Dicha orden se oficializó el 2 de diciembre de 1972 como Orden Nacional José Martí, se reformó en 1979, devenida en Orden José Martí, la que se da a personalidades, tanto del ámbito de la política como de la historia, del arte, la educación o las ciencias, ya sean cubanas o extranjeras por sus servicios a “la causa de la paz o logros sobresalientes en la educación, la cultura, las ciencias, los deportes o el trabajo creativo”, lo que resulta muy contradictorio si se tiene en cuenta a aquellos que a través de cuarenta y tres años la han recibido, y si se asume con decoro el nombre que se le ha dado, el del ser más excelso de la historia de la nación cubana: José Martí.
En 1974 fue condecorado Leonid Brézhnev, el mandatario de la antigua URSS, quien estuviera involucrado en la guerra de Vietnam así como en la intervención en Afganistán, por solo citar dos eventos de naturaleza política más allá de los crueles sucesos de la Europa Oriental, muchos de los cuales estuvieron manejados por su gobierno. Brézhnev hizo del culto a la personalidad un verdadero arte, solo superado por Stalin. Recibió más de un centenar de distinciones y medallas en su vida, de las se sentía orgulloso; la alta condecoración cubana no podía faltar en un personaje como este, tan distante de la humidad, la sabiduría y el amor desmedido al prójimo que profesara nuestro José Martí.
Ese mismo año se le confirió al alemán Erich Honecker, quien se vio obligado a dimitir de la presidencia de su país. Se trasladó hacia la antigua URSS, luego de la caída del muro de Berlín y allí se refugió en la embajada de Chile. Fue procesado por las 192 muertes de aquellos que intentaron cruzar el Muro de Berlín durante su mandato. No obstante, el dictador alemán contaba al morir con la emblemática distinción de Cuba. Mientras el héroe e ilustre pensador cubano dijo que era menester terminar la guerra lo antes posible y se refirió igualmente a causar el menor daño, Honecker dio la orden de disparar a todo aquel que intentara pasar el simbólico muro de la Alemania comunista.

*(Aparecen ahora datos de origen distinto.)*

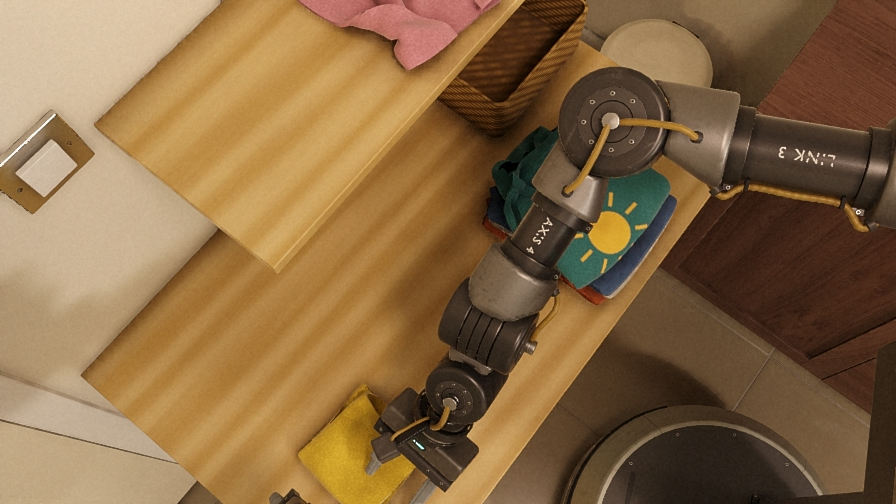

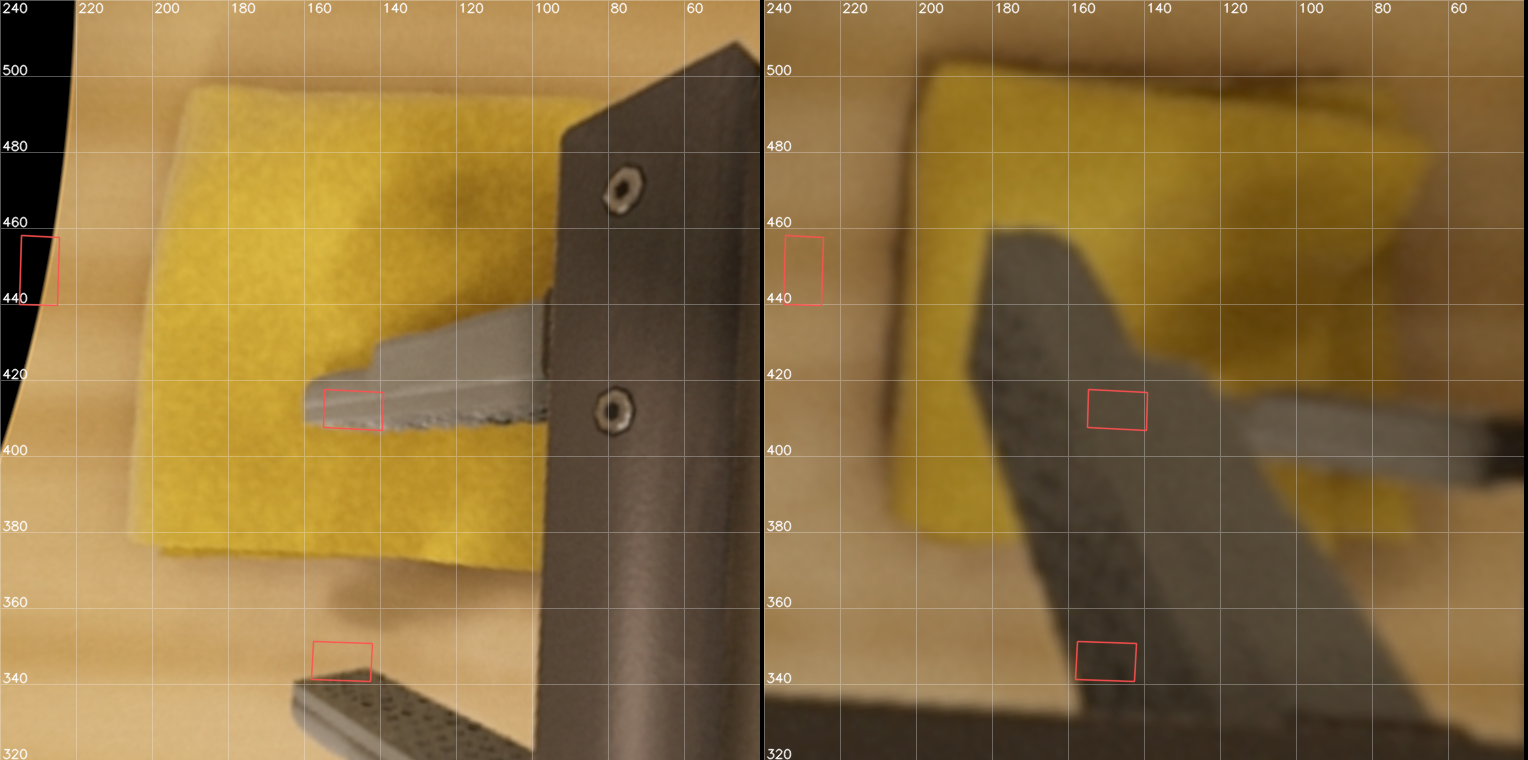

Varias décadas después otro líder, al que se le dio la alta distinción, fue capaz recientemente de enviar sus tropas hacia las fronteras de su país para embestir a miles de cubanos que trataban de salir de las garras del comunismo. La noche del lunes 27 de junio de 1988, en el Palacio de la Revolución, en La Habana, el Dr. F. Castro le impuso la máxima condecoración del Estado y la Revolución Cubana a Daniel Ortega, el presidente que se negara a ayudar en ofrecer una posible solución justa, pacífica y coherente a la crisis migratoria de Centroamérica. Al parecer, el mandatario no tiene “fe en el mejoramiento humano”, ni en “la utilidad de la virtud”, y prefirió la represión, la amenaza y el apoyo incondicional a la dictadura comunista cubana.
Otra personalidad del campo de la política distinguida ha sido Alexandr Lukashenko. El gobierno de Bielorrusia, bajo su mandato, ha sido denunciado por presuntas violaciones de los derechos humanos; siendo el único estado de Europa Oriental que ha mantenido la pena de muerte. También ha sido acusado de corrupción y nepotismo. Pero, al igual que los anteriores personajes a los que me he referido, tiene en su trayectoria la Orden José Martí, el cubano ejemplar que siendo muy joven redactó un inigualable documento en el que se opone a la pena de muerte.
Si se detuvieran por un instante en el noble y justo pensamiento del considerado Apóstol y símbolo de la nación cubana, no se distinguiera tan a la ligera, con la orden que lleva su nombre, a aquellos cuyas conductas son diametralmente opuestas a la del sabio pensador y político cubano.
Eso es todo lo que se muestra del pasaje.